According to Your question, yes i did, but i didn't even played with DirectX. And yes, I'm new in gamedev (although not in IT), and i'm very curious how it looks compared to Direct3D.[/font]


Another downside is that with OpenGL each driver writer must provide their own shader compiler, whereas with D3D there is a single shader compiler provided by Microsoft. That greatly enhances the consistency and robustness of compiled HLSL shaders. No driver vendor can screw up (or put in dubious optimizations), everyone's shaders get compiled the same way by the same compiler, and the world is a happier place.



I've read in a book, that consorcium has provided compiler front-end implementation for GLSL compiler*, so shaders could be validated by this reference implementation, and just run in vendor-specific one. Is this true, and isn't it sufficient step to nivelate this kind of problems?


Furthermore, I liked idea of giving to vendors more chances to optimize (by running platform). Is this bad in practice, or problems come out because of small competition and interest in providing high quality OpenGL implementations?


* EDIT
I've read in a book, that consorcium has provided compiler front-end implementation for GLSL compiler*, so shaders could be validated by this reference implementation, and just run in vendor-specific one. Is this true, and isn't it sufficient step to nivelate this kind of problems?

Furthermore, I liked idea of giving to vendors more chances to optimize (by running platform). Is this bad in practice, or problems come out because of small competition and interest in providing high quality OpenGL implementations?
Different drivers still accept wildly different forms on GLSL code.
For example, nVidia's drivers actually accept HLSL and Cg keywords, which don't exist at all in the GLSL spec! This is actually a great marketing tactic, because (invalid) shaders that do run on nVidia cards, fail to run on ATI cards, which makes it look like ATI are buggy.

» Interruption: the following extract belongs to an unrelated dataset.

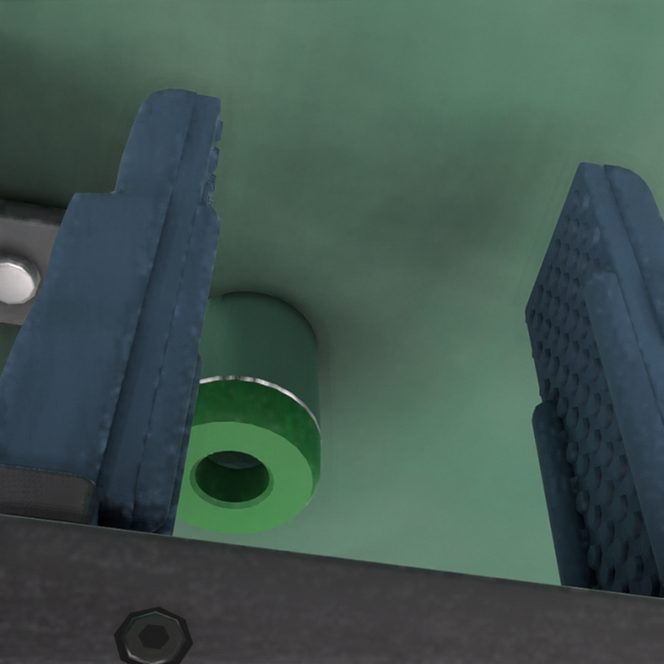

But yes, if you validated your code using a neutral, known-compliant, front-end, you could likely avoid many of these problems.

Regarding vendor optimisation of shaders -- this happens with both GLSL and HLSL. With HLSL, D3D compiles your code down into an assembly language, however, this assembly language cannot run natively on GPUs. The GPU vendors then have to compile this assembly again into their real, native assembly languages.
The HLSL compiler does all of the heavyweight, general purpose optimisations on your code (such as removing dead code, simplifying expressions, etc), and then the drivers perform hardware-specific optimisations, like instruction re-scheduling.

With GLSL, the quality of the first type of optimisation (e.g. dead code removal, etc) varies a lot by platform. To get around this, the Unity team actually compile their GLSL code to assembly using a standard compiler, and the de-compile the assembly back into GLSL again!


If you're authoring a very popular game (which is likely to be used for benchmarks), then you can even expect the folks at ATI/nVidia to secretly extract the shader code from your game, re-write it by hand to be more optimal, and then ship their shader-replacements in their drivers! At runtime, they detect your game, detect your shader, and instead load their hand-tuned replacement shaders to get a better benchmark score from reviewers laugh.gif


My low-end NVidia cards were unable to set boolean uniforms. Literally. I even have a test-case that does nothing but set a boolean which changes the color of a triangle if set. If the OpenGL implementation works correctly it will be red, otherwise blue. Shows red on high-end GeForces and all ATI cards, shows blue on GeForce 8400, GeForce 8600, and GeForce 8800.
Wow. Unable to set a bool.
So in my new engine I will not be using boolean uniforms unless I cannot avoid it.
This is my biggest gripe with GL -- too many potential silent failures.
For example, if I compile a shader that exceeds the GPU's instruction limit, it succeeds... but then runs on the CPU at 0.1Hz.!
If I compile a shader that uses an unsupported hardware feature (e.g. array-index-in-pixel-unit), it succeeds... but then runs on the CPU at 0.1Hz.!
Then there's cases where you try to use a feature, and it still runs on the GPU, but just does nothing at all -- like your bool example.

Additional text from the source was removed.